Windows 7: A Worthy Upgrade

In this photo provided by Microsoft, Microsoft CEO Steve Ballmer, right, and Windows president Steven Sinofsky announce the anticipated release of Windows 7 to PC makers, July 22, 2009, in Atlanta. AP Photo/Microsoft

Starting Oct. 22, PC users can get their hands on the official release of Microsoft's newest operating system, Windows 7.

I've been beta testing various pre-release versions of Windows 7 for several months, and I was given a copy of the final "release to manufacturer" (RTM) code, which, barring any unforeseen changes, should be identical to what customers can purchase in October.
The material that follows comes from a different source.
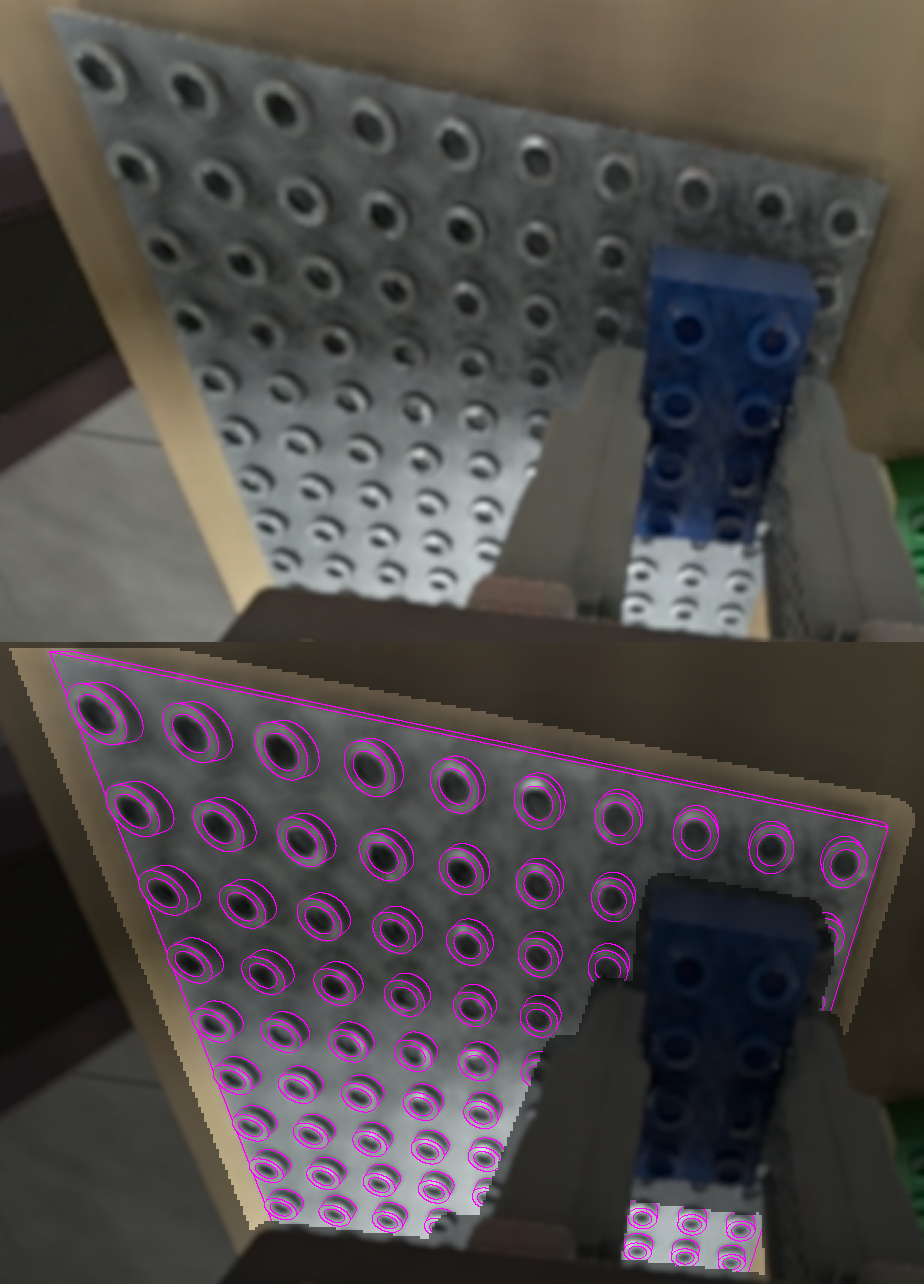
Based on what I've experienced up to this final version, I have to say that this is a worthwhile upgrade - whether you are using Windows XP or Windows Vista.

Windows Vista has gotten - justified or not - plenty of bad press, but I don't expect that to happen with Windows 7. For one thing, when Vista came out, a lot of the hardware out there wasn't powerful enough to run it well. Another issue is compatibility. Microsoft fielded many complaints about programs and devices not working well with Vista. Based on what I've seen, Windows 7 should have a lot fewer hardware and compatibility issues.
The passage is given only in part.